2 Antworten auf „Schuldenschnitt gelungen – Griechenland gerettet?“

  1. Jetzt haben also Banken und Finanzwirtschaft zuerst ihre Griechenland-Bonds auf 20 bis 24% des Nominalwertes per 31.12.2011 abgewertet und damit kräftig Steuern gespart.
    Inzwischen bekamen sie die Umtauschanleihen, die etwa 43% des ursprünglichen Nominals entsprechen.
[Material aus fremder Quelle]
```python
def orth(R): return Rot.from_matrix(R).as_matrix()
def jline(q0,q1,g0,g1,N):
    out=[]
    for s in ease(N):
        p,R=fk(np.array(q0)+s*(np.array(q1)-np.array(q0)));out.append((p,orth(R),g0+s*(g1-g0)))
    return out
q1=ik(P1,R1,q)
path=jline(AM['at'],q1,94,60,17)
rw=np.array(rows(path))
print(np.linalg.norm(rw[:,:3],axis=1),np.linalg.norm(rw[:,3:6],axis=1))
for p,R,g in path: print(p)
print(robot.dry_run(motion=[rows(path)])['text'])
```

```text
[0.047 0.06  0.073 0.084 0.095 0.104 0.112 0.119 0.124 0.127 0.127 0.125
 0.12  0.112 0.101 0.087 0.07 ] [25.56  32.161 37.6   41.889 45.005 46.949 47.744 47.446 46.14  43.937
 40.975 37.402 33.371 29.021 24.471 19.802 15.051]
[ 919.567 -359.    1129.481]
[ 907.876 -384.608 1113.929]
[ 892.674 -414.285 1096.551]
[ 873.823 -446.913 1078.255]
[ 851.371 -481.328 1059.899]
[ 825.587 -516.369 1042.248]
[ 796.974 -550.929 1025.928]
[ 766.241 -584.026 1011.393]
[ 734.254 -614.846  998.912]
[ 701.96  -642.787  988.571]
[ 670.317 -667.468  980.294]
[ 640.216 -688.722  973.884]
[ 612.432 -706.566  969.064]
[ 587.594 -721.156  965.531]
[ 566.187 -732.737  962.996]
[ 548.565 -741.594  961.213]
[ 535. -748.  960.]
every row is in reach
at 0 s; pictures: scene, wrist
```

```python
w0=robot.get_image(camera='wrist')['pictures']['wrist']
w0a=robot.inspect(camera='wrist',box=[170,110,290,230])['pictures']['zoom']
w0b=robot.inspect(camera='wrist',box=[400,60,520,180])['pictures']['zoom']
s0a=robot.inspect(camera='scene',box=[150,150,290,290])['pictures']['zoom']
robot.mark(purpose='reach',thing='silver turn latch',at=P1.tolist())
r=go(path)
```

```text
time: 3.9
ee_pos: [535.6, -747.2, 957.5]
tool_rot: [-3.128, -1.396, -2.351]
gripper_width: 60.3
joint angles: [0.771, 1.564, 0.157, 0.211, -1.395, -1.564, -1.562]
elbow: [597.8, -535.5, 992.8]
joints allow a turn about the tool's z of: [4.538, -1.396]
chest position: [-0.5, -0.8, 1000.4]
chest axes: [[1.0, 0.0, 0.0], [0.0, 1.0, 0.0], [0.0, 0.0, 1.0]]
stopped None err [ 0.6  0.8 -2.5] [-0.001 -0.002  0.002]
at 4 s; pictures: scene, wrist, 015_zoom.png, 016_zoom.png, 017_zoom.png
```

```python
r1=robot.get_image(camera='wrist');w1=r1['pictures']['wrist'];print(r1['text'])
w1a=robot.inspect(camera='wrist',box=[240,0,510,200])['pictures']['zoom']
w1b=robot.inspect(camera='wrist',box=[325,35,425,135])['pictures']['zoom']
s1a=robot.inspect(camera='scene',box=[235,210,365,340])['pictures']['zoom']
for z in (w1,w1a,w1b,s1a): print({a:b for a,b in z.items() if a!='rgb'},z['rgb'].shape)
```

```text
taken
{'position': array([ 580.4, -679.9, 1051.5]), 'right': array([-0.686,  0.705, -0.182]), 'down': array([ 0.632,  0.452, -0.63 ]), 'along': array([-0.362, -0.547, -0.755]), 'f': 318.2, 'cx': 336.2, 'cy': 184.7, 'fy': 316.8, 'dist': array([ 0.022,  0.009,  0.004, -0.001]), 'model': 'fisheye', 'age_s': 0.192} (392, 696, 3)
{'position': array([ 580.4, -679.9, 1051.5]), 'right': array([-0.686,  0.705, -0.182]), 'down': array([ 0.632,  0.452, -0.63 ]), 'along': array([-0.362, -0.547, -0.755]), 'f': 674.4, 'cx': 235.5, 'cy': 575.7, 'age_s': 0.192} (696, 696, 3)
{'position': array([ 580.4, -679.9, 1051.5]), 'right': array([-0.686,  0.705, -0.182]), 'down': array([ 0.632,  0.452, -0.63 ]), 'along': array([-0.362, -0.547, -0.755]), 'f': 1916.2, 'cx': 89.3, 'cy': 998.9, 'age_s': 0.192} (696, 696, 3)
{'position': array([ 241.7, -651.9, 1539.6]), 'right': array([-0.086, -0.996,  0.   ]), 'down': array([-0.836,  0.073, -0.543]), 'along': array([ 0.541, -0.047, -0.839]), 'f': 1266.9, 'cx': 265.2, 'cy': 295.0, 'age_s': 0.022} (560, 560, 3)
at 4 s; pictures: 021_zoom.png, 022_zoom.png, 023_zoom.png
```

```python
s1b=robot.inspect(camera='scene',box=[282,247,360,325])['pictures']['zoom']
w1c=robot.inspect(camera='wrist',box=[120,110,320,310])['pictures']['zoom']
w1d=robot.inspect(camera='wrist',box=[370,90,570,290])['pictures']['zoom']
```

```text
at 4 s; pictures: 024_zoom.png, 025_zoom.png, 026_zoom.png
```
Das erhöht natürlich den Gewinn im Geschäftsjahr 2012.
    Und hatte die Bank auch noch eine Kreditversicherung, einen CDS auf Griechen-Bonds, dann bekommen sie hieraus auch noch mal 78,5% des Nominals. – Clever gemacht Banker! Da hat Herr Ackermann gut verhandelt.
    Haben die beteiligten Politiker diese Art der Griechenland-Gewinne nicht vorher erkannt? Oder wollten sie den Banken was Gutes tun, zulasten der Steuerzahler?

    Bleibt noch eine Frage, warum haben unsere deutschen, auch EU Banken viele dieser Papiere vorher an Amerikaner verkauft, die nun das Schnäppchen machen?